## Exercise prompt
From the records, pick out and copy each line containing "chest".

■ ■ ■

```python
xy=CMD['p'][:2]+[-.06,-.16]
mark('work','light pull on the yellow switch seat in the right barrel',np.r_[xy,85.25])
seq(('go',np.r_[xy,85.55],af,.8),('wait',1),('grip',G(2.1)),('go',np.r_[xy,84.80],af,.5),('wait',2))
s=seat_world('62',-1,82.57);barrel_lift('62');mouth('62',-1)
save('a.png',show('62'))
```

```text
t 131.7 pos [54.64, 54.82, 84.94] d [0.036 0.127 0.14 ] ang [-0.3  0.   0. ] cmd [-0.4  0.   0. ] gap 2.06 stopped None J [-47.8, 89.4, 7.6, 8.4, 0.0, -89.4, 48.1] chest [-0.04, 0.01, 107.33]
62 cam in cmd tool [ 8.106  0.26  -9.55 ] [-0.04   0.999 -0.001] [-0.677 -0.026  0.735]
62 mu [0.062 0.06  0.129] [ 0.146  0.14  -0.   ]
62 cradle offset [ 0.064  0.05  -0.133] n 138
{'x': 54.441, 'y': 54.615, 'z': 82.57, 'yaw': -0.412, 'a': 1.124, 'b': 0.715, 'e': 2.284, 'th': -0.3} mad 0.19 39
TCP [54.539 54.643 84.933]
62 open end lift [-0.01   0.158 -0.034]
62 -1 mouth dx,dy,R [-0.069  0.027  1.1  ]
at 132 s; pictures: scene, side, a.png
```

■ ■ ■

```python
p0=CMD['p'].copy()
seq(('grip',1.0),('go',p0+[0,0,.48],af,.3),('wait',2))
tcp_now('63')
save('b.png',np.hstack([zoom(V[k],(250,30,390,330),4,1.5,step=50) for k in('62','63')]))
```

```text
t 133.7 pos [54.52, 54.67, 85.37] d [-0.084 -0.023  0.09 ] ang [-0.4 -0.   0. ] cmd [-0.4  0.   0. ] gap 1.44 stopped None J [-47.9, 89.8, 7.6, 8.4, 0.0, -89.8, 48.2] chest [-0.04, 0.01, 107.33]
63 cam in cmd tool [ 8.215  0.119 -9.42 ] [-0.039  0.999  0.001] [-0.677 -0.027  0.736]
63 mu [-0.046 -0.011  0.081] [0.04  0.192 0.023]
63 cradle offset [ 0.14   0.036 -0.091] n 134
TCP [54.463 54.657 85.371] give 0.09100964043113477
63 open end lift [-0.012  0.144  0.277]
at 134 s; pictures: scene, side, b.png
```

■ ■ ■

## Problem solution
t 131.7 pos [54.64, 54.82, 84.94] d [0.036 0.127 0.14 ] ang [-0.3  0.   0. ] cmd [-0.4  0.   0. ] gap 2.06 stopped None J [-47.8, 89.4, 7.6, 8.4, 0.0, -89.4, 48.1] chest [-0.04, 0.01, 107.33]
t 133.7 pos [54.52, 54.67, 85.37] d [-0.084 -0.023  0.09 ] ang [-0.4 -0.   0. ] cmd [-0.4  0.   0. ] gap 1.44 stopped None J [-47.9, 89.8, 7.6, 8.4, 0.0, -89.8, 48.2] chest [-0.04, 0.01, 107.33]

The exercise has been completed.